この話は、都内でフリーランスの仕事をしている飯田さん(仮名)から、酒の席でぽつりと打ち明けられたものだ。
当人は「ただの記憶違いかもしれないよ」と何度も前置きをしていたが、その話を聞いていた誰もが、酒の酔いが一気に醒めていくのを感じた。理由は単純だ。話の中に、「日常」のかたちをした、奇妙な歪みが潜んでいたからだ。
***
最初に違和感を覚えたのは、街の風景だったという。
昼下がりの陽がぼんやり落ちかけた時間。いつも通る駅前の道沿いを歩いていた時のことだった。角を曲がると、そこにあるはずの居酒屋が消えていた。そこには工事中の仮囲いがあり、中から建築音が響いていた。
「あれ?建て替えですか?」
近くの喫煙所にいたサラリーマン風の男に何気なく聞くと、「何言ってんの?」と鼻で笑われた。
「あそこ、ずっと空き地だったじゃん。

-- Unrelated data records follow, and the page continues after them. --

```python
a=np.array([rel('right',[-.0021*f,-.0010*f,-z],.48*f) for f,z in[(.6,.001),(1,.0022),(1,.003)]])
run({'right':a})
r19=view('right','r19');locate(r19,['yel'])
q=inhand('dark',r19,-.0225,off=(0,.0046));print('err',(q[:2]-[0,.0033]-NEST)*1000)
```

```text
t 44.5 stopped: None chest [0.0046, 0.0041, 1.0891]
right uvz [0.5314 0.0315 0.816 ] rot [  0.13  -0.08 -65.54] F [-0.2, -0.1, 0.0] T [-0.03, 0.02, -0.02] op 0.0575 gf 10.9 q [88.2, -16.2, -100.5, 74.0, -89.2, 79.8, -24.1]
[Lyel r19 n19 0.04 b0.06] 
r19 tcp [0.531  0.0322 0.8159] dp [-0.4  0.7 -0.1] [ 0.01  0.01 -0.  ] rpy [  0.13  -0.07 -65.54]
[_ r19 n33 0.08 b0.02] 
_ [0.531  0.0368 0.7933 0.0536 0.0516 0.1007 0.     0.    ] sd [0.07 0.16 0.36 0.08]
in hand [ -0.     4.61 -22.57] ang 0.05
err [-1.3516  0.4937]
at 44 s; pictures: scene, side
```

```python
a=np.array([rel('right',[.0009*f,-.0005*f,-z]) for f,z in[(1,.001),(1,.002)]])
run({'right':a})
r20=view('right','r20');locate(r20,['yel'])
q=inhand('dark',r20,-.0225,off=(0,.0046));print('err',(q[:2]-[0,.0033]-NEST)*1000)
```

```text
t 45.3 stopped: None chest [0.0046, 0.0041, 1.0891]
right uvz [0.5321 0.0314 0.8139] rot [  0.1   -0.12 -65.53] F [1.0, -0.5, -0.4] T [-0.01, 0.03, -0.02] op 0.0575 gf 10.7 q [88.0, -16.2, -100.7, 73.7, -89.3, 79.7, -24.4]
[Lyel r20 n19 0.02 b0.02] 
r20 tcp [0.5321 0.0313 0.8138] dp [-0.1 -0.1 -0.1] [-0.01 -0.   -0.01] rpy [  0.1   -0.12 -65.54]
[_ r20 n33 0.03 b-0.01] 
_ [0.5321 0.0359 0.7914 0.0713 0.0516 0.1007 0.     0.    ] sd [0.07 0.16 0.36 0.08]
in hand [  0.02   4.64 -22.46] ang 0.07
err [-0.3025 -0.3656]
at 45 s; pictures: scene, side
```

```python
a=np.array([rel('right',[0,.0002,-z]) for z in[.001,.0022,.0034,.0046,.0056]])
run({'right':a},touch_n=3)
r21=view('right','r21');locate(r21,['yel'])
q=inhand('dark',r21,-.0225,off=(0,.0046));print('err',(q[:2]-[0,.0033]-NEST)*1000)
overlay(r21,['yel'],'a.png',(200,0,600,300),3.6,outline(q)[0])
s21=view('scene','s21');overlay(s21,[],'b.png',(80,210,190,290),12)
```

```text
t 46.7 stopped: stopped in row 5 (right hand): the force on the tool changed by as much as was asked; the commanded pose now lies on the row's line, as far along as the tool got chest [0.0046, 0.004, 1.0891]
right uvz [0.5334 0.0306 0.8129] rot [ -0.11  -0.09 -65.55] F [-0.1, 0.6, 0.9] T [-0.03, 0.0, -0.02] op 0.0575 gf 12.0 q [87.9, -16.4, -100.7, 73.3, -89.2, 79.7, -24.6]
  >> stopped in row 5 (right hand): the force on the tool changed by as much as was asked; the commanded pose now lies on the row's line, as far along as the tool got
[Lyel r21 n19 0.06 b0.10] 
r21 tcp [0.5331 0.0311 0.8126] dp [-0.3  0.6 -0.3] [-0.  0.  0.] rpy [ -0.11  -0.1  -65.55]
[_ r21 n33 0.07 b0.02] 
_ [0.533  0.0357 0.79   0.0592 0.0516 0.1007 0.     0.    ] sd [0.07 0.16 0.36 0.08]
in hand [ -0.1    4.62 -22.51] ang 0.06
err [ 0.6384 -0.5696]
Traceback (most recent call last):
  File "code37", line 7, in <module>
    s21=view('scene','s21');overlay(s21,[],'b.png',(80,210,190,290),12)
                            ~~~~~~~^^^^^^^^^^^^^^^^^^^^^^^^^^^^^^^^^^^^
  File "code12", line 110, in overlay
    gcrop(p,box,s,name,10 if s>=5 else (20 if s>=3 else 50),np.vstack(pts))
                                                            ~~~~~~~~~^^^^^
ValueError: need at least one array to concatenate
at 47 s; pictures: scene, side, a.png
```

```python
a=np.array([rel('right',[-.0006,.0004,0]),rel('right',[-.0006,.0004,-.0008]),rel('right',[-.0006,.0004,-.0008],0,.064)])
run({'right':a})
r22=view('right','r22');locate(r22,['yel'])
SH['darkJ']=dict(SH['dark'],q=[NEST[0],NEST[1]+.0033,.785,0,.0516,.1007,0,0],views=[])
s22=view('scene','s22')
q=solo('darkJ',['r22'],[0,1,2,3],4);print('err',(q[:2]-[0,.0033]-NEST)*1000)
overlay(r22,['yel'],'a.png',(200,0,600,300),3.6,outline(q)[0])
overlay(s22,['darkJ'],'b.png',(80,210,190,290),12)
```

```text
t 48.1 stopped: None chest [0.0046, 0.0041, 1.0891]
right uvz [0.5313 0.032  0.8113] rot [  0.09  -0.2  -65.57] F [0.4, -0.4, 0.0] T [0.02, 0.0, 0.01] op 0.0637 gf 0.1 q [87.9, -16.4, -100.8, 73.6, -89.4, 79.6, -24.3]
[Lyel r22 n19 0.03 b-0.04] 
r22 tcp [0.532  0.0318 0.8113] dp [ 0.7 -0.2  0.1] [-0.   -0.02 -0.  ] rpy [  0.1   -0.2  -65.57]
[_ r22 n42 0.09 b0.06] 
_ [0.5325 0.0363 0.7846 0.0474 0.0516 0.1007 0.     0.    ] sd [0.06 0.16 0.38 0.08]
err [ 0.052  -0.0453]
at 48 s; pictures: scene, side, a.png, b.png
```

やっと居酒屋が入るってんで、今みんな期待してるとこだよ」
そんなはずはない、と心の中で呟いた。確かに、大学の頃のサークル仲間とそこで何度も飲んだ。つい数年前にも、あの店で一人飲みをして、酔いすぎて転倒しかけた記憶がある。カウンターの端には、いつもカエルの置物があって、壁には昭和のアイドルのポスターがずらりと貼ってあったはずだ。
でも、それを証明できるものは何もない。写真もレシートも、SNSの投稿もなかった。誰かと共有した記憶があるはずなのに、相手に話しても、全員が「そんな店知らない」と言った。
それが最初だった。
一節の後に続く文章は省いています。